Ada kemauan untuk menyertakan kenusantaraan dalam karya rancang, itu kemauan yang pertama. Yang kedua, kemauan untuk meyakinkan klien bahwa penyertaan nusantara tidak menjadikan karya arsitekturnya kalah 'hebat' daripada karya yang tidak menyertakan nusantara.
kemampuan menyertakan sudah barang tentu tidak merupakan masalah besar karena dengan kemauan keras dari arsitek perancang, pengenalan dan pemahaman akan kenusantaraan ini akan dapat dengan mudah diterapkannya dalam rancangan. selanjutnya, meski kemauan menggeluti kenusantaraan telah dipenuhi, kemauan untuk berdialog dengan klien dalam menusantara adalah tantangan yang harus dihadapi arsitek.
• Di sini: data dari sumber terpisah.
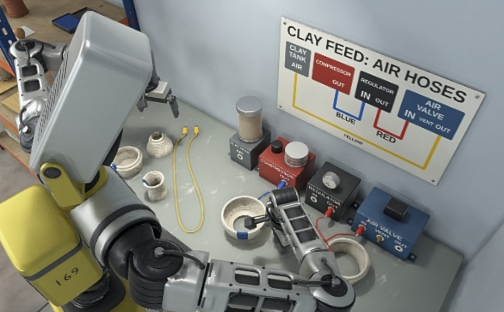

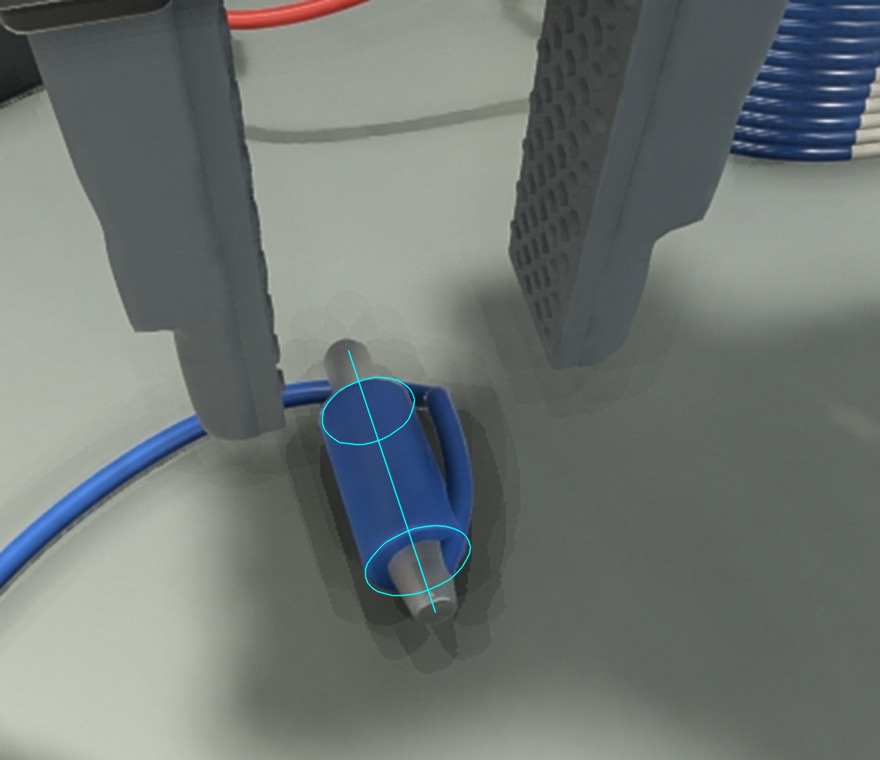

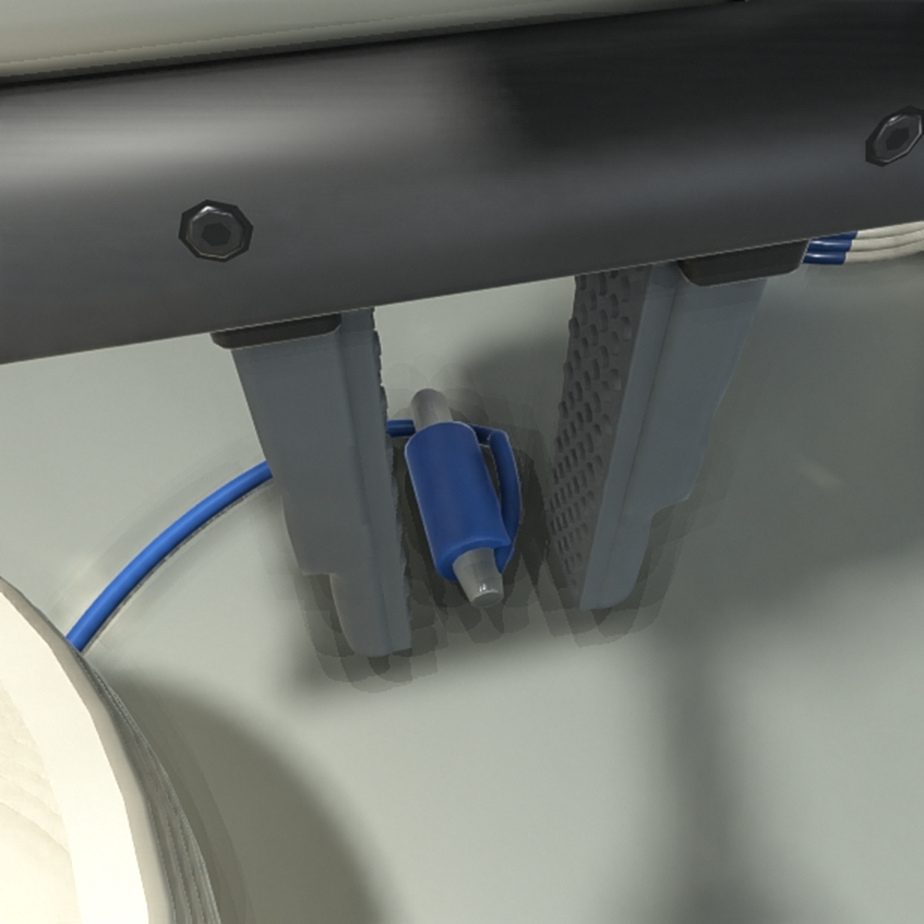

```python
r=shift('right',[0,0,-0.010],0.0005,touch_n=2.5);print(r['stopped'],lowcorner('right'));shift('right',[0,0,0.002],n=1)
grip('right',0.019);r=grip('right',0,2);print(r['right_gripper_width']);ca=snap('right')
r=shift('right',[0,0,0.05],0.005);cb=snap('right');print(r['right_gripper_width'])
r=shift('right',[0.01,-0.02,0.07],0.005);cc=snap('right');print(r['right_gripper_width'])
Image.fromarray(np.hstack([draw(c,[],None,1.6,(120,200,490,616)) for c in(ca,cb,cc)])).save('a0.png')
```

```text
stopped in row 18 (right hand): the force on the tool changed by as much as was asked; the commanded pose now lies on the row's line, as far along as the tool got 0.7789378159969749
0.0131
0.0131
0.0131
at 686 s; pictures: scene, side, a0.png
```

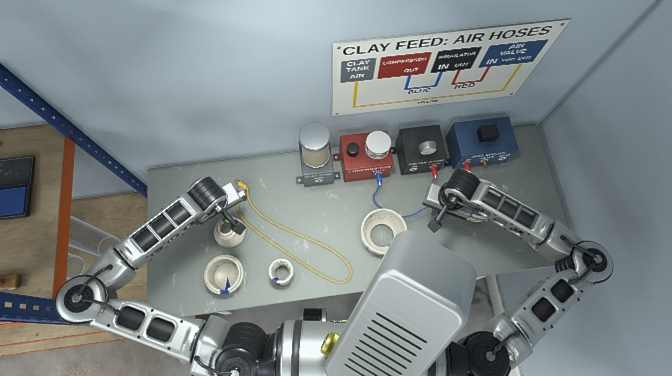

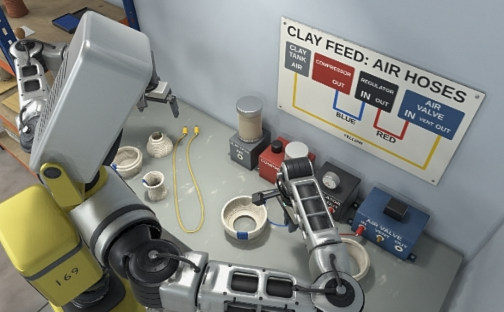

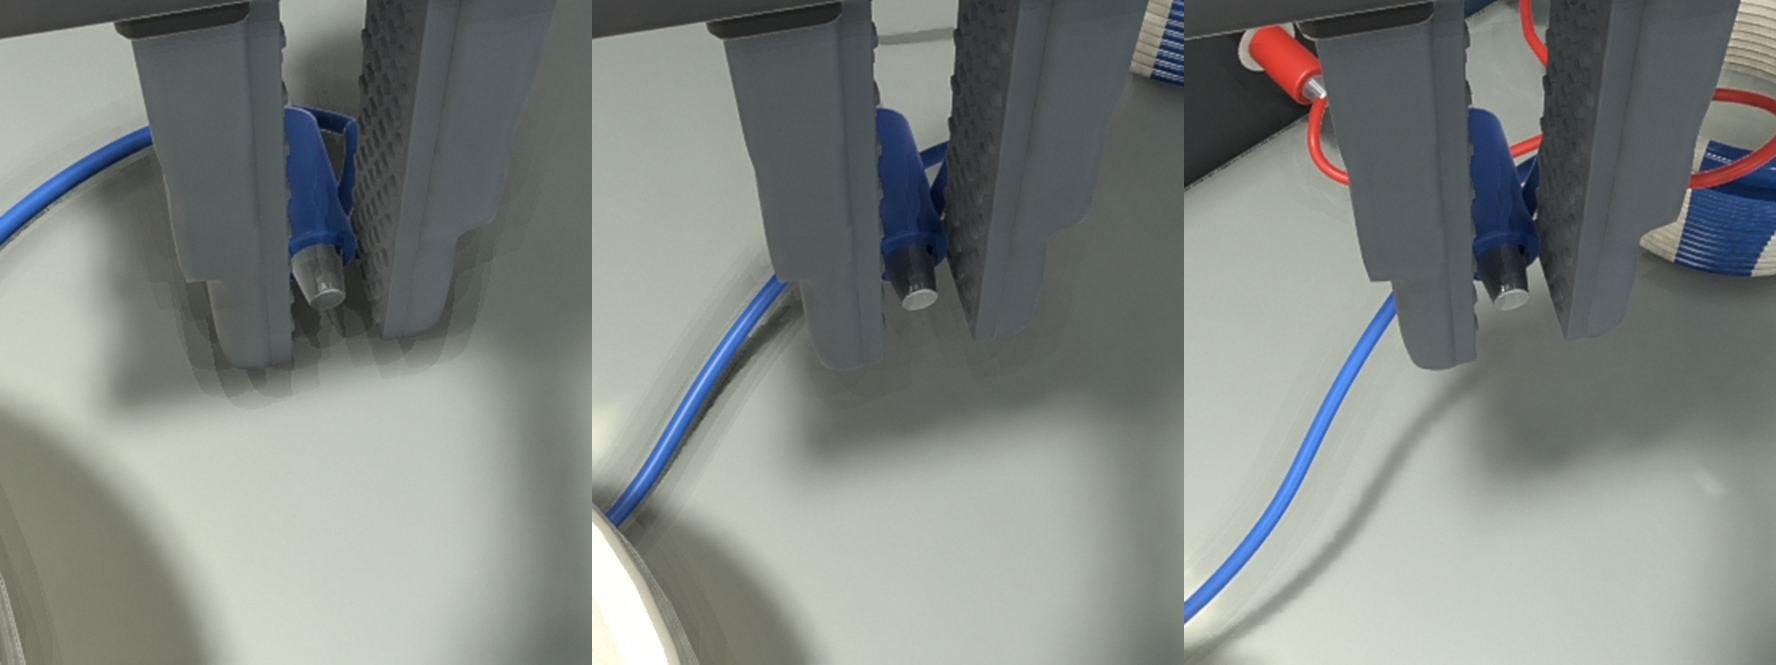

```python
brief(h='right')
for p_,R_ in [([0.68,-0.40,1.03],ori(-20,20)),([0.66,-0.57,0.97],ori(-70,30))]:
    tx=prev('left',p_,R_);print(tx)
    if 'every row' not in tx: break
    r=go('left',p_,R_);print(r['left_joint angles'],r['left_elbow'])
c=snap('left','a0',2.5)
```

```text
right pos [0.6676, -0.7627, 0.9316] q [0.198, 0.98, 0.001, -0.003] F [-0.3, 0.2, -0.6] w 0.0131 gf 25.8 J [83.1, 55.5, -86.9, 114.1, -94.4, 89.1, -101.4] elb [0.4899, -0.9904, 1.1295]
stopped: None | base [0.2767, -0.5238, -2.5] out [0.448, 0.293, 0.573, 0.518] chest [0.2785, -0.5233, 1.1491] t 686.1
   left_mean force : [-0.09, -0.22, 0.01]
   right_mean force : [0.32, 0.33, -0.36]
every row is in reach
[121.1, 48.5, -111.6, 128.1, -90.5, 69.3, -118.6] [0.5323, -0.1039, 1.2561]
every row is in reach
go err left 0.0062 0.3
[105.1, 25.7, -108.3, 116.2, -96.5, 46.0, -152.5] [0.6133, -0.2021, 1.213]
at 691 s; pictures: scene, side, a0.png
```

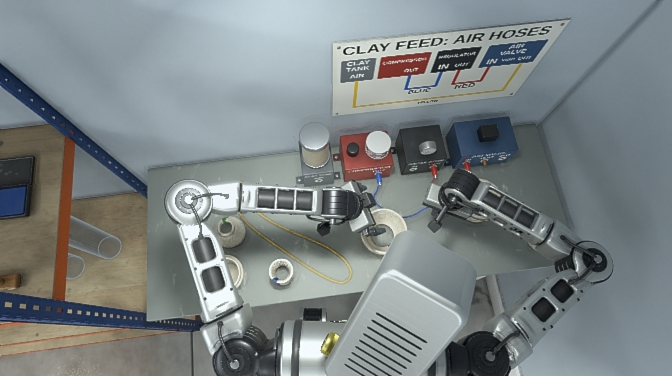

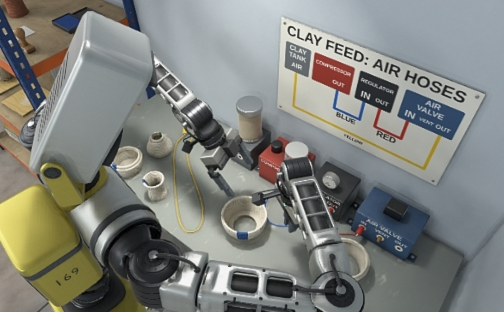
Ada saja arsitek yang mesti membuat pertimbangan-pertimbangan sehingga akhirnya harus mengurungkan niatnya untuk menggunakan kenusantaraan dalam arsitekturnya. Bersyukur memang, kalau menjumpai klien yang dengan penuh ikut mendukung niatan arsitek untuk menusantara dalam karya arsitekturnya.
harus diakui bahwa ihwal menusantarakan arsitektur adalah 'barang baru' bagi perjalanan arsitektur di Indonesia. Namun kalau kita mau menyetarakan kenusantaraan ini dengan keklasikan di arsitektur manca [=barat], kita akan menemui sejumlah publikasi hasil penelitian dan pengkajian atas arsitektur klasik yang disertakan pada garapan masakini, salah satunya adlah dari Robert AM Stern dalam bukunya yang berjudul Modern Classicism. Pada garisbesarnya, Stern mengenali pengklasikan di karya masakini dengan memeriksa intensitas keklasikan yang disertakan dalam garapan masakini. Di situ, keklasikan dipilah menjadi keklasikan yang indrawi (visual) dan yang tan-indrawi (non-visual, misalnya tatanan/order klasik). Dengan menggunakan hasil kerja Stern ini pula sebagai pembuka jalan, penghimpunan atas karya-karya yang menusantara ini dilakukan. Mengingat bahwa sasaran utama dari himpunan ini adalah untuk memperlihatkan kemampuan nusantara untuk disertakan dalam rancangan dan garapan masakini, maka yang diutamakan dalam suguhan di buku ini adalah kesertaan nusantara yang indrawi; sedang yang tan-indrawi masih belum disuguhkan.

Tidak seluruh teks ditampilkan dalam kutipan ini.